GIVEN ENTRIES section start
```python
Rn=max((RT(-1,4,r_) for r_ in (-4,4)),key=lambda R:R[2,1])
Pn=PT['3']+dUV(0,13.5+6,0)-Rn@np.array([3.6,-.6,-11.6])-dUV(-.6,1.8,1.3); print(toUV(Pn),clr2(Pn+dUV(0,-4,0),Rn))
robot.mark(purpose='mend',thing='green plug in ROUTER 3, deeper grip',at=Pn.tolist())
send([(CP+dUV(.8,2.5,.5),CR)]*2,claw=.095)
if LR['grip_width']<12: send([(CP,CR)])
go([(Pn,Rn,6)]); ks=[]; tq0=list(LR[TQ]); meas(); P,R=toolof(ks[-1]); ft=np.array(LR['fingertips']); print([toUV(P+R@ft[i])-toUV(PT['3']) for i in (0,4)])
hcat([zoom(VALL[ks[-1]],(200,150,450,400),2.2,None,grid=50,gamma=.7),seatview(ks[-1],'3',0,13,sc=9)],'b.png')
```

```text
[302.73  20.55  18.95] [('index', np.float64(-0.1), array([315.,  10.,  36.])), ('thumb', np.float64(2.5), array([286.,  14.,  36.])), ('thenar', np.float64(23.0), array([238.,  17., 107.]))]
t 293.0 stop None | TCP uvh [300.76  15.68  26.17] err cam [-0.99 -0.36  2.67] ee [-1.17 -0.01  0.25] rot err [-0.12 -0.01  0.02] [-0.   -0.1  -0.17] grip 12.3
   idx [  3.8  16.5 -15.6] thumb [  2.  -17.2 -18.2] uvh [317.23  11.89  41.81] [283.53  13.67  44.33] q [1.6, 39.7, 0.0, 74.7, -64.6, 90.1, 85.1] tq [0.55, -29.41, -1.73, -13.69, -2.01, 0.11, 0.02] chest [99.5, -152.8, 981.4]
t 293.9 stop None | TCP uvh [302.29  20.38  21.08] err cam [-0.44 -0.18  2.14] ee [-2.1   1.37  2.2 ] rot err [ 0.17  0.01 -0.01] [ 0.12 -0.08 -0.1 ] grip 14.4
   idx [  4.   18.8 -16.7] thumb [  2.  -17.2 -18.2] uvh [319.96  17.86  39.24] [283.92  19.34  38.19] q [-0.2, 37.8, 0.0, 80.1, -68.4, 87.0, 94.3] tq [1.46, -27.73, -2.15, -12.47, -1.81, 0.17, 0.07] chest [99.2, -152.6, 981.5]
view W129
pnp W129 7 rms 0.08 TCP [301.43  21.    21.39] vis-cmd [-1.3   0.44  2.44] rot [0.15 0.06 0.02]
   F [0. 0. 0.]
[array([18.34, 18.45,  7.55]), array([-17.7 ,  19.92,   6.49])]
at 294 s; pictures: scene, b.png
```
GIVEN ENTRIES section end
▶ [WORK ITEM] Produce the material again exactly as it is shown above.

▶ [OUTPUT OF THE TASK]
```python
Rn=max((RT(-1,4,r_) for r_ in (-4,4)),key=lambda R:R[2,1])
Pn=PT['3']+dUV(0,13.5+6,0)-Rn@np.array([3.6,-.6,-11.6])-dUV(-.6,1.8,1.3); print(toUV(Pn),clr2(Pn+dUV(0,-4,0),Rn))
robot.mark(purpose='mend',thing='green plug in ROUTER 3, deeper grip',at=Pn.tolist())
send([(CP+dUV(.8,2.5,.5),CR)]*2,claw=.095)
if LR['grip_width']<12: send([(CP,CR)])
go([(Pn,Rn,6)]); ks=[]; tq0=list(LR[TQ]); meas(); P,R=toolof(ks[-1]); ft=np.array(LR['fingertips']); print([toUV(P+R@ft[i])-toUV(PT['3']) for i in (0,4)])
hcat([zoom(VALL[ks[-1]],(200,150,450,400),2.2,None,grid=50,gamma=.7),seatview(ks[-1],'3',0,13,sc=9)],'b.png')
```

```text
[302.73  20.55  18.95] [('index', np.float64(-0.1), array([315.,  10.,  36.])), ('thumb', np.float64(2.5), array([286.,  14.,  36.])), ('thenar', np.float64(23.0), array([238.,  17., 107.]))]
t 293.0 stop None | TCP uvh [300.76  15.68  26.17] err cam [-0.99 -0.36  2.67] ee [-1.17 -0.01  0.25] rot err [-0.12 -0.01  0.02] [-0.   -0.1  -0.17] grip 12.3
   idx [  3.8  16.5 -15.6] thumb [  2.  -17.2 -18.2] uvh [317.23  11.89  41.81] [283.53  13.67  44.33] q [1.6, 39.7, 0.0, 74.7, -64.6, 90.1, 85.1] tq [0.55, -29.41, -1.73, -13.69, -2.01, 0.11, 0.02] chest [99.5, -152.8, 981.4]
t 293.9 stop None | TCP uvh [302.29  20.38  21.08] err cam [-0.44 -0.18  2.14] ee [-2.1   1.37  2.2 ] rot err [ 0.17  0.01 -0.01] [ 0.12 -0.08 -0.1 ] grip 14.4
   idx [  4.   18.8 -16.7] thumb [  2.  -17.2 -18.2] uvh [319.96  17.86  39.24] [283.92  19.34  38.19] q [-0.2, 37.8, 0.0, 80.1, -68.4, 87.0, 94.3] tq [1.46, -27.73, -2.15, -12.47, -1.81, 0.17, 0.07] chest [99.2, -152.6, 981.5]
view W129
pnp W129 7 rms 0.08 TCP [301.43  21.    21.39] vis-cmd [-1.3   0.44  2.44] rot [0.15 0.06 0.02]
   F [0. 0. 0.]
[array([18.34, 18.45,  7.55]), array([-17.7 ,  19.92,   6.49])]
at 294 s; pictures: scene, b.png
```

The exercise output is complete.